Como Embaixador da Sociedade Americana de Microbiologistas em Moçambique, Dr. Inácio Mandomando destacou o papel da organização na procura de soluções para fortalecer os países membros e a oportunidades de formar a futura geração de investigadores para ajudar os países a tomar decisões (são mais 114 embaixadores a nível global).
Mandomando, que também é Investigador Principal do programa CHAMPS em Moçambique, esclareceu que o CISM, através do Sistema de Vigilância Demográfica e de Saúde (HDSS) na comunidade tem vindo a monitorar a tendência da resistência aos antibióticos e os principais agentes patogénicos, desde 2000, no distrito da Manhiça.
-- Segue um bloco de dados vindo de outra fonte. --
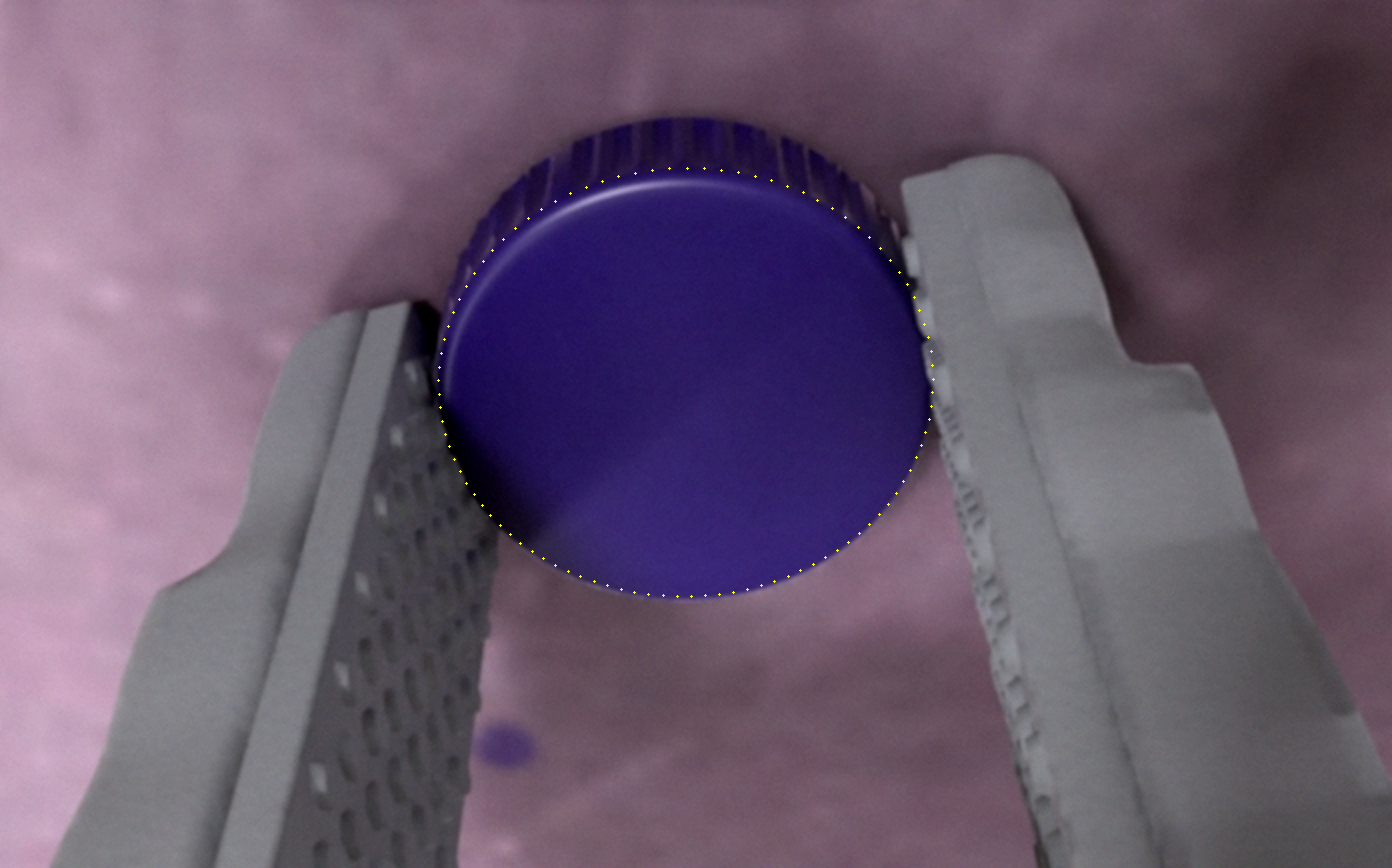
Neste momento pretende-se recolher a mesma informação em Quelimane para que o pessoal clínico possa recomendar o antibiótico adequado e reduzir o seu uso desnecessário.
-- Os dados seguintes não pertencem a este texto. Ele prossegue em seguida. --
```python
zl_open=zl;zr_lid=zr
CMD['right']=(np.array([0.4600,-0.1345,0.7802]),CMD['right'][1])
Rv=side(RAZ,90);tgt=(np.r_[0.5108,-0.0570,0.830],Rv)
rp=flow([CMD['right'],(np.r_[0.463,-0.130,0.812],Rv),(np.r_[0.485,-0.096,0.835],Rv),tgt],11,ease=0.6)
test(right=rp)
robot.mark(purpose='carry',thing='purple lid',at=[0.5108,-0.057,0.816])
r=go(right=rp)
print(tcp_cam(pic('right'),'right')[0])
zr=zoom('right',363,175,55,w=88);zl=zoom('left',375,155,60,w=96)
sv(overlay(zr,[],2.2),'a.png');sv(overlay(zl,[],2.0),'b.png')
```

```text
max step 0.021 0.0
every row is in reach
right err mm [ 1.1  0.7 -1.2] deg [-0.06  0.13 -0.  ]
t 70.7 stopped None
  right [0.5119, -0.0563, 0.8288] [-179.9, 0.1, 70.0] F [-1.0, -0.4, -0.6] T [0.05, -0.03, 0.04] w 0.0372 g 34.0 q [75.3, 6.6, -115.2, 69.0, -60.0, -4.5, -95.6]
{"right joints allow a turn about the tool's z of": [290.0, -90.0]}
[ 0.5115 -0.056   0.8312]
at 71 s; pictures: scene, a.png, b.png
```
O Investigador do CHAMPS sublinhou ainda o contexto de Saúde Única (one health), onde seres humanos, animais e agricultura têm sua contribuição na resistência antimicrobiana. Tendo igualmente destacado o papel do programa CHAMPS para compreender e analisar a contribuição da RAM para a causa das mortes em crianças menores de 5 anos.
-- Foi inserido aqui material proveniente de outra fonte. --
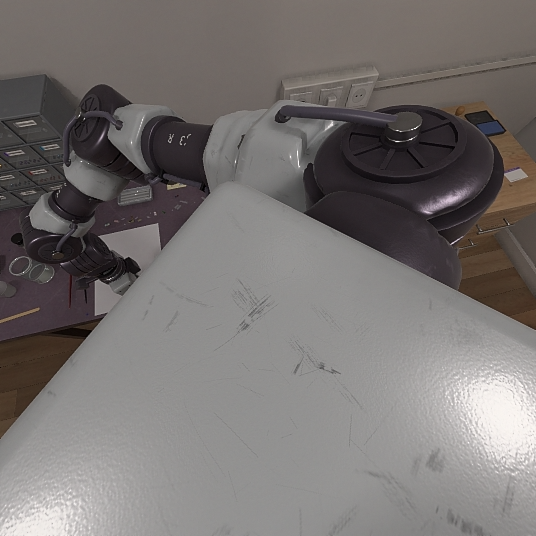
A Directora Sénior de Impacto e Engajamento do Escritório Central do Programa CHAMPS, Dra. Portia Mutevedzi, que visitava o site de Moçambique, participou do evento e falou do interesse do Programa em investigar mais a RAM, pois, para as várias causas de nados mortos, o CHAMPS identificou a RAM como um dos principais factores de risco. “Muitas causas da mortalidade infantil estão relacionadas com problemas maternos, o que significa que os projectos que combatem estes problemas maternos podem reduzir a mortalidade infantil. O CHAMPS também investigou as razões pelas quais os recém-nascidos são infectados com agentes patogénicos resistentes aos antibióticos, e foi reconhecido que estas infecções ocorrem após e durante o parto. No entanto, foi encontrado um elevado número de infecções adquiridas na comunidade, estranhamente, 3 dias após a alta, assumindo que provavelmente também podem ser infectadas no hospital. A desnutrição, o HIV e o paludismo são encontrados nos bebés com mais de 1 ano”, afirma Portia.
Todavia, após as discussões, conclui-se que a limitação de dados sobre a RAM em Moçambique apontam para uma situação problemática da RAM no nosso contexto e para o combate efectivo desta pandemia silenciosa, é crucial gerar conhecimento e evidências que possam apoiar as actividades de prevenção e controlo da resistência aos antibióticos.